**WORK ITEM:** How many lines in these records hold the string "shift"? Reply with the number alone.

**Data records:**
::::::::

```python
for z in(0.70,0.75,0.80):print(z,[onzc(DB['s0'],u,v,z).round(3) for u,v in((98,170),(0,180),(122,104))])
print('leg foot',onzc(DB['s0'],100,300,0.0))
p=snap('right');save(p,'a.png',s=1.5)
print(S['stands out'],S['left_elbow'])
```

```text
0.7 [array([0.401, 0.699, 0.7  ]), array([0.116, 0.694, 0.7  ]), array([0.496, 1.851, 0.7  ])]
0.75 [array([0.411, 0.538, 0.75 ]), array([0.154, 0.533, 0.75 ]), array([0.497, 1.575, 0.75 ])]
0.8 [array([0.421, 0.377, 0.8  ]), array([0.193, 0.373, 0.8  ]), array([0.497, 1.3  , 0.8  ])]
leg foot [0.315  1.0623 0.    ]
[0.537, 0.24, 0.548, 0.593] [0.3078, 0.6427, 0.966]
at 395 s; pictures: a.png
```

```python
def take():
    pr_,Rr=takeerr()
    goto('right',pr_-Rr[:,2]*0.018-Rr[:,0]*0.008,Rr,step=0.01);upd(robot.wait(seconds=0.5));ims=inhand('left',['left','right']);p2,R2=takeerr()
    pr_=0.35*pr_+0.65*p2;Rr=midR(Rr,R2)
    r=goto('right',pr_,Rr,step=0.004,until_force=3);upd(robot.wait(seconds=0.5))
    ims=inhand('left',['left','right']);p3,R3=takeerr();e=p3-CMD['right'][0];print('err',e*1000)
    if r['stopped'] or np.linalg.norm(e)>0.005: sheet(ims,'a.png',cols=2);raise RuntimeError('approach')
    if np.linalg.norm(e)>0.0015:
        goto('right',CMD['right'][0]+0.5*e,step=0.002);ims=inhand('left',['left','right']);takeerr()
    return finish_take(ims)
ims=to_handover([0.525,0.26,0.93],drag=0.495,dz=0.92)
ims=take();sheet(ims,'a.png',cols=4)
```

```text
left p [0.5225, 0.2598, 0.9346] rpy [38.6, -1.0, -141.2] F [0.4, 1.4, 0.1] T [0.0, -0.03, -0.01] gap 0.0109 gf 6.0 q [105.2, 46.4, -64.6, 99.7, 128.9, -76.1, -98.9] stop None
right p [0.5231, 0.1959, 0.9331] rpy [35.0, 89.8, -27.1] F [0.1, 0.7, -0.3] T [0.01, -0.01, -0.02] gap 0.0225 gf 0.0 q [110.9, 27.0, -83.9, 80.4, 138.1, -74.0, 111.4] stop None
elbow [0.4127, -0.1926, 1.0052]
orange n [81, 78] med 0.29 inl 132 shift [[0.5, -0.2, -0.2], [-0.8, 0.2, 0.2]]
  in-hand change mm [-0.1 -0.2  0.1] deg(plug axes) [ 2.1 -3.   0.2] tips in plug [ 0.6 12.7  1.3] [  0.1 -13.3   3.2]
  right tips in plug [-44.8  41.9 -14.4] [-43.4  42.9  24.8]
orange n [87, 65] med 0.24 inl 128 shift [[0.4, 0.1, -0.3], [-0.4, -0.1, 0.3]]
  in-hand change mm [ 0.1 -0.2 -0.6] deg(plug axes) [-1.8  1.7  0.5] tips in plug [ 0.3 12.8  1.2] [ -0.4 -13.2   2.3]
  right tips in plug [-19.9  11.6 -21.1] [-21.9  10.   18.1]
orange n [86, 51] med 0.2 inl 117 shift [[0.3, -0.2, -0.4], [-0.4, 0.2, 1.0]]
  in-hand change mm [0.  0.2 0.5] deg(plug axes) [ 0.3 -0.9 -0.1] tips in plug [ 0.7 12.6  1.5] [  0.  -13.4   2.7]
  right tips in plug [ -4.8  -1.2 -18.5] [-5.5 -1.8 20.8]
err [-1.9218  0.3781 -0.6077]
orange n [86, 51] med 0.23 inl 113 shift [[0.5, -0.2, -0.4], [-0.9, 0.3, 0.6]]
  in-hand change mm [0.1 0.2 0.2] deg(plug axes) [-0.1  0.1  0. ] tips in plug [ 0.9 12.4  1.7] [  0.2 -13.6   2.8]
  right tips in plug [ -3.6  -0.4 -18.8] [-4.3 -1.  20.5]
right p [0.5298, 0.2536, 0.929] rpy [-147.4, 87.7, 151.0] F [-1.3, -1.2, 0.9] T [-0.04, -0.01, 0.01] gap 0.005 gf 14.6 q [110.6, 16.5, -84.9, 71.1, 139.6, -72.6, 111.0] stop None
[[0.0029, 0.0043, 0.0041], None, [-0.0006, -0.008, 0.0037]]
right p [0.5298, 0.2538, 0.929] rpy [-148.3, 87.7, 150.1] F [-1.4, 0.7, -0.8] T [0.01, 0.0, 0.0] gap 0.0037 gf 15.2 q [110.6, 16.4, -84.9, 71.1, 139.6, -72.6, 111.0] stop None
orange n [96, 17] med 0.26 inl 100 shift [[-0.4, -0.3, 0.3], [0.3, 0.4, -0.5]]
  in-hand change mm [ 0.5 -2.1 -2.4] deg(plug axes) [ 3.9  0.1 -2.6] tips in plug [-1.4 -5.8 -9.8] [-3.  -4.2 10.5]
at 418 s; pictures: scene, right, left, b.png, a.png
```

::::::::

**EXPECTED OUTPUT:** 5